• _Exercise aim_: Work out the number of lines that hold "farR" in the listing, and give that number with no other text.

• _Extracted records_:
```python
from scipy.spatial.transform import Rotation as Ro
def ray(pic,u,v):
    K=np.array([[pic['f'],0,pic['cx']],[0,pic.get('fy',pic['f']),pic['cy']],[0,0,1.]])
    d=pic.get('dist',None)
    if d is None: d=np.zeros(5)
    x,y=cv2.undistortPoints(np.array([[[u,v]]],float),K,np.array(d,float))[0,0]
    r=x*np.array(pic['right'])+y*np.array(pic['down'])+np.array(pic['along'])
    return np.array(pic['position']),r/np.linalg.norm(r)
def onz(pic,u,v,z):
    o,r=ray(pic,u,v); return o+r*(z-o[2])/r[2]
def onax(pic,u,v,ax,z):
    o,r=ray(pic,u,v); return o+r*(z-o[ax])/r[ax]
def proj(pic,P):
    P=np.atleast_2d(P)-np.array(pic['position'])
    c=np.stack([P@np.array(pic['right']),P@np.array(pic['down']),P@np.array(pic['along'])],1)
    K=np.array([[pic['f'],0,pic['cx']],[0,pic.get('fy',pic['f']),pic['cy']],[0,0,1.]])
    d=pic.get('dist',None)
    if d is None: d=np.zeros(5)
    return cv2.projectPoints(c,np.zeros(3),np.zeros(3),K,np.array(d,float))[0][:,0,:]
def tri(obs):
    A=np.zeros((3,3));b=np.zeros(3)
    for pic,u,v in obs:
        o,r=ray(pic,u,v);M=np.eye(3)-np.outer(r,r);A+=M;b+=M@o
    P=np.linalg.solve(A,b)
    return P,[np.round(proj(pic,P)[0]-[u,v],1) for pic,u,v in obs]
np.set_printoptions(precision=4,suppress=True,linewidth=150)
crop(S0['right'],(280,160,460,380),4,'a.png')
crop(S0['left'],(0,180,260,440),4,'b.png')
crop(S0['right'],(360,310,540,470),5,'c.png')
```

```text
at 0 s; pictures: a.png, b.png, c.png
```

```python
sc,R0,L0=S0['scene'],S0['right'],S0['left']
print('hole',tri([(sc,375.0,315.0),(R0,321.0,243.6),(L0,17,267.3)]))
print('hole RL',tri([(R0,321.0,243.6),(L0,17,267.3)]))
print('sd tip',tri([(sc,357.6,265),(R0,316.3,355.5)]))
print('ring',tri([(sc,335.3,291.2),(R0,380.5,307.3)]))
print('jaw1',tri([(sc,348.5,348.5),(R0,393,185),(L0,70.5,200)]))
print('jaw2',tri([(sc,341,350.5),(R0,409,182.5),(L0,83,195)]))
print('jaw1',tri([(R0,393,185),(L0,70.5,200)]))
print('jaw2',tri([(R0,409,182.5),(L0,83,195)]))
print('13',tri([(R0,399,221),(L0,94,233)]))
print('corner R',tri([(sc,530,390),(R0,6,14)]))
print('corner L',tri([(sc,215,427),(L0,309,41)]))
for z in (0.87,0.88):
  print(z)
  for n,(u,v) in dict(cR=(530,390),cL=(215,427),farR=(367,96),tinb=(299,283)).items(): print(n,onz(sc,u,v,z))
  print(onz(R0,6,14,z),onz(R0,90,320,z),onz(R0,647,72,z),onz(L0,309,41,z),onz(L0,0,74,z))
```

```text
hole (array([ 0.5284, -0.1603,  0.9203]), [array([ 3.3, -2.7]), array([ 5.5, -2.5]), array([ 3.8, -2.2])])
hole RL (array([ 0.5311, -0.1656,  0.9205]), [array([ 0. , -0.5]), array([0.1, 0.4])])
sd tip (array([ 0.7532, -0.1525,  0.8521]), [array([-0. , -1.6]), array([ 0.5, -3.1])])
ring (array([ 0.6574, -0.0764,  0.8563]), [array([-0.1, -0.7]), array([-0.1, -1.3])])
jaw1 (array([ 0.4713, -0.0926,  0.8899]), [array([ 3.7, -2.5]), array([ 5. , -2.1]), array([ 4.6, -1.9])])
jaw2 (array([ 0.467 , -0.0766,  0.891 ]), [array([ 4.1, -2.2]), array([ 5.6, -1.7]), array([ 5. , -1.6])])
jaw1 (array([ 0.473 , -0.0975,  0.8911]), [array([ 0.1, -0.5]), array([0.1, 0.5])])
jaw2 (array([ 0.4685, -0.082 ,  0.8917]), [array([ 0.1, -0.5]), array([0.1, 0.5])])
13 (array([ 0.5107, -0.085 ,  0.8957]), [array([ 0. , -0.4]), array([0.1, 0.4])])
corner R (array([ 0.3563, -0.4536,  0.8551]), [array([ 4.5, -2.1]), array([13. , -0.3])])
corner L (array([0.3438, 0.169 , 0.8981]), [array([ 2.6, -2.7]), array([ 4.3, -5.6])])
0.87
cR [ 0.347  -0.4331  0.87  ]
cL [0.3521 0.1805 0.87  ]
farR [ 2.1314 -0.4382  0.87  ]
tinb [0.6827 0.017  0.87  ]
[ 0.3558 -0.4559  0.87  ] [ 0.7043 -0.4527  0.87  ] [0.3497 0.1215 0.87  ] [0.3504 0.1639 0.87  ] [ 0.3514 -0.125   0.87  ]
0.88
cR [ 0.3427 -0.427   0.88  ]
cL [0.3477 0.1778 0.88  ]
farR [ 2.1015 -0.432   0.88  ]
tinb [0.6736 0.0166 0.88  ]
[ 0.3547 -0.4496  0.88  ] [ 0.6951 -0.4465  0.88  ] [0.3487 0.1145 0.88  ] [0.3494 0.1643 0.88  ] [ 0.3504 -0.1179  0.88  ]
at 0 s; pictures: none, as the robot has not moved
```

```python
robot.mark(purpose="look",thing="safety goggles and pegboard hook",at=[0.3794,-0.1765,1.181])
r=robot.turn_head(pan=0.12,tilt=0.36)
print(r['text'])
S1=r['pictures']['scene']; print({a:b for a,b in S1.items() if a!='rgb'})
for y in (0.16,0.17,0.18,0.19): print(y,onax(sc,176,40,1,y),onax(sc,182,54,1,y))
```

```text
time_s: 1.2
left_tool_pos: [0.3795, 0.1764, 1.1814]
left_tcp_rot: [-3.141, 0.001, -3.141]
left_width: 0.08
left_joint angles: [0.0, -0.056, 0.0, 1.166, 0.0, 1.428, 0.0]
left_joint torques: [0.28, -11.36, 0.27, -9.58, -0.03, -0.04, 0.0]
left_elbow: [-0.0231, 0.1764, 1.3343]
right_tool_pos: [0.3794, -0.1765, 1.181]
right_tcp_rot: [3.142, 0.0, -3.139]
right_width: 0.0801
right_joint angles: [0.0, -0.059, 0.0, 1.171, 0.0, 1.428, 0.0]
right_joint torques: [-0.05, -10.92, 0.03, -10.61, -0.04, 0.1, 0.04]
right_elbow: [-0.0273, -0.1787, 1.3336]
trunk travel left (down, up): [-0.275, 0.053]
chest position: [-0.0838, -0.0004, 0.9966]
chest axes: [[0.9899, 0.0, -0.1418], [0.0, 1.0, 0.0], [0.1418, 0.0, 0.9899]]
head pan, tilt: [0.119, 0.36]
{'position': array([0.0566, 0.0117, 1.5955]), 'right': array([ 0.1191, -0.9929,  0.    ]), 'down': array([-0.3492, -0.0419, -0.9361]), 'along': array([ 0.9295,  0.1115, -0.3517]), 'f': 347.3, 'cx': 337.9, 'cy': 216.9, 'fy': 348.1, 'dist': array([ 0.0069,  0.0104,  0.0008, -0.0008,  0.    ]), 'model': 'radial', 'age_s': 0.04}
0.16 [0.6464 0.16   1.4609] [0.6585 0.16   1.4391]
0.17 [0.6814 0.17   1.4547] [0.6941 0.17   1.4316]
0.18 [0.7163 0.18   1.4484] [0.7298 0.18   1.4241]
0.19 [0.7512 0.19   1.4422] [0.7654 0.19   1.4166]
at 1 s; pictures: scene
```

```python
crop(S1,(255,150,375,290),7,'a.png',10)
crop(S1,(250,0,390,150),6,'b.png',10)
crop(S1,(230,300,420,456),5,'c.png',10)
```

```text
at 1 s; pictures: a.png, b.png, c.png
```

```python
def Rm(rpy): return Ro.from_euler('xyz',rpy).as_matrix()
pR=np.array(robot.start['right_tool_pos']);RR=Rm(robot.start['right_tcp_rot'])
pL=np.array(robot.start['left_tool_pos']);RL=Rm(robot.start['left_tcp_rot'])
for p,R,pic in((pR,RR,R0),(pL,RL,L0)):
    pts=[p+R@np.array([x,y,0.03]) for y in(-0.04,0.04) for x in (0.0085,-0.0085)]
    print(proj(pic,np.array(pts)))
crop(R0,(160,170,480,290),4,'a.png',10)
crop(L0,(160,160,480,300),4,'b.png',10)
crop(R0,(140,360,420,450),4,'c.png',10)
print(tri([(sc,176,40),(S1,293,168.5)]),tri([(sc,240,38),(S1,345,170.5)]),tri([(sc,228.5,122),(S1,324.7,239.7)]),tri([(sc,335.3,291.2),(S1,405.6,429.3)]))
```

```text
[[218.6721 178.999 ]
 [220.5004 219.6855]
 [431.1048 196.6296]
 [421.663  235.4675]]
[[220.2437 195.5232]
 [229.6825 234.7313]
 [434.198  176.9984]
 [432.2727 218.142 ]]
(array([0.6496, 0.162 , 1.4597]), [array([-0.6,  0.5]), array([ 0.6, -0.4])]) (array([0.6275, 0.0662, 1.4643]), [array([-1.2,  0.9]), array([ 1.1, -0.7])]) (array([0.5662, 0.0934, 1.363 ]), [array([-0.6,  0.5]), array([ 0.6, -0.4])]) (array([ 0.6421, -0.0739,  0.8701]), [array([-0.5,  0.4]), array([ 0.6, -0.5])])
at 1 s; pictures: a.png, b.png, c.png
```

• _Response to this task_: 3